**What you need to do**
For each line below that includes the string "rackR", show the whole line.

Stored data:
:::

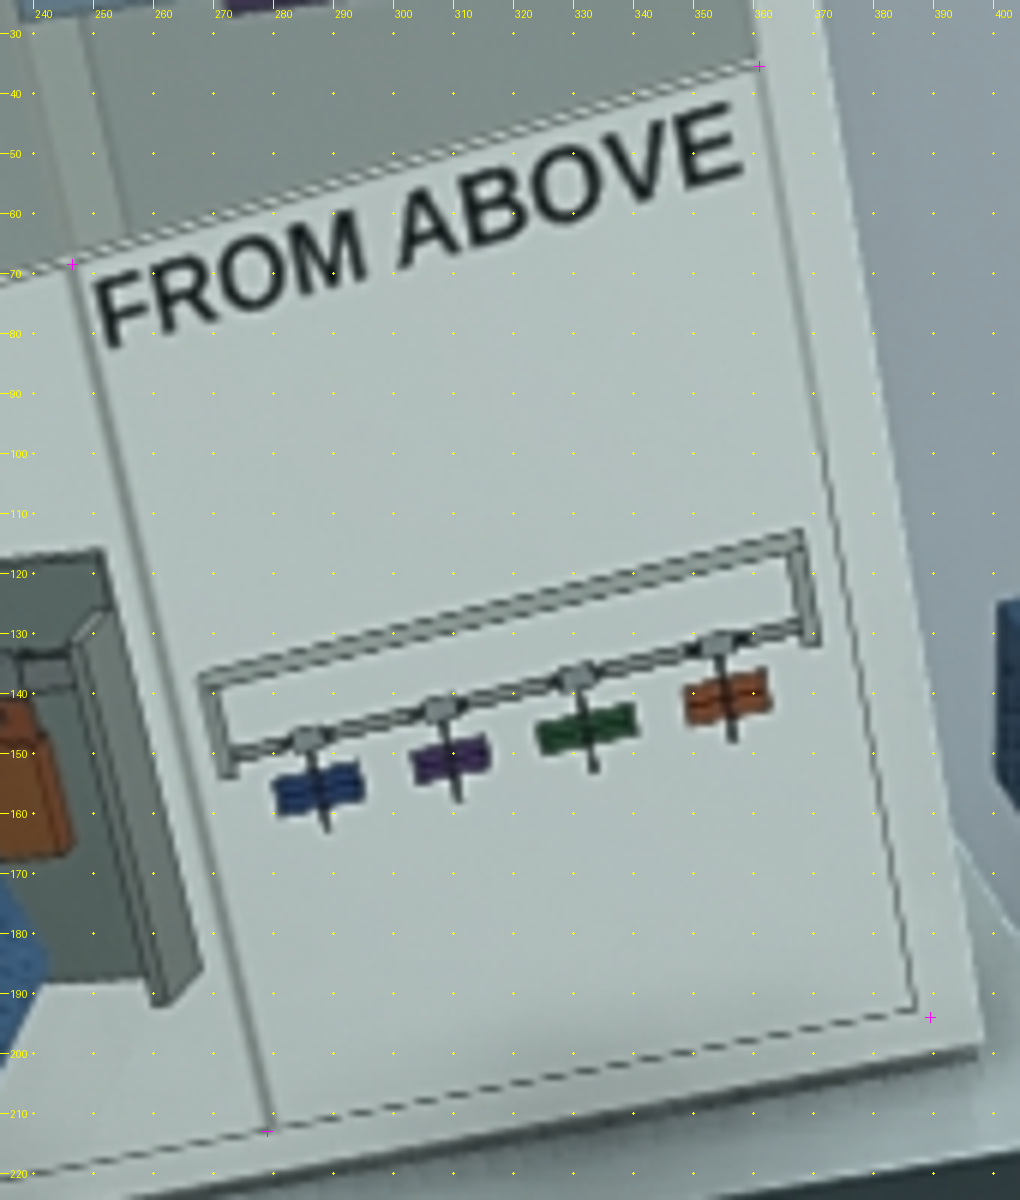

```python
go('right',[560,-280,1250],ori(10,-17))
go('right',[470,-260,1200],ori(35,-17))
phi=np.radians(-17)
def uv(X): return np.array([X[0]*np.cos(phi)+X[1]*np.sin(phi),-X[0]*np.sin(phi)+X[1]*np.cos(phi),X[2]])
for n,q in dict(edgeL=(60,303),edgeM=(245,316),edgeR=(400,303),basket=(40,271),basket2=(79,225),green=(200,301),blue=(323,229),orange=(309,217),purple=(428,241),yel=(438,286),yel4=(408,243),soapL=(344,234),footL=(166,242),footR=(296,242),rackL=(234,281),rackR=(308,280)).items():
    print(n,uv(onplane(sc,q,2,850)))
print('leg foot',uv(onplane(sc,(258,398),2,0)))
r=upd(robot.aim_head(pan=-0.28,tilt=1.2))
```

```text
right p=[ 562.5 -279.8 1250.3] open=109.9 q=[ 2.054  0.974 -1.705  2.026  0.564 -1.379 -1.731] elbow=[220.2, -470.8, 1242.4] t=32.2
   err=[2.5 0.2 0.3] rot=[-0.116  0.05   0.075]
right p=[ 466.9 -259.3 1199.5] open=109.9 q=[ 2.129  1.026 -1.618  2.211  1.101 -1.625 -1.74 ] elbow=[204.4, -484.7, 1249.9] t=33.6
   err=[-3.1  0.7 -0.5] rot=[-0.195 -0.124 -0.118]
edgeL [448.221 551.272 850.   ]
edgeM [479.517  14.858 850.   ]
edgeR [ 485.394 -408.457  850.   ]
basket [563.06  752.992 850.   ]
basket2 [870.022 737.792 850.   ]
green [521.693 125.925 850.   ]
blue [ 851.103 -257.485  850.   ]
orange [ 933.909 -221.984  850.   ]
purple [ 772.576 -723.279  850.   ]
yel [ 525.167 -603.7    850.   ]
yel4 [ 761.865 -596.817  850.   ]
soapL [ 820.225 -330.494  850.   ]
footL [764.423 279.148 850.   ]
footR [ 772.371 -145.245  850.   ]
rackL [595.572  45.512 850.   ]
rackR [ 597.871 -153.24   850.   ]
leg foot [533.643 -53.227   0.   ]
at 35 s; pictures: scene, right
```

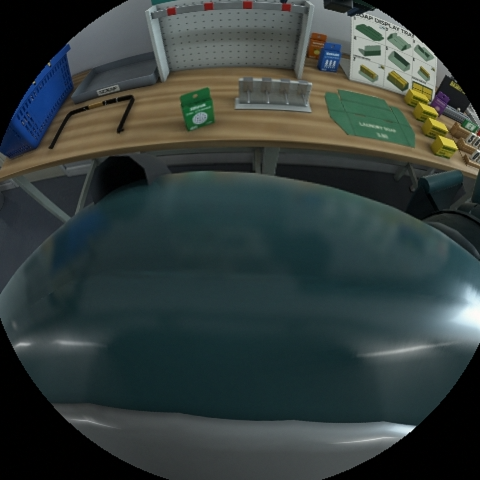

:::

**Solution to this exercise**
for n,q in dict(edgeL=(60,303),edgeM=(245,316),edgeR=(400,303),basket=(40,271),basket2=(79,225),green=(200,301),blue=(323,229),orange=(309,217),purple=(428,241),yel=(438,286),yel4=(408,243),soapL=(344,234),footL=(166,242),footR=(296,242),rackL=(234,281),rackR=(308,280)).items():
rackR [ 597.871 -153.24   850.   ]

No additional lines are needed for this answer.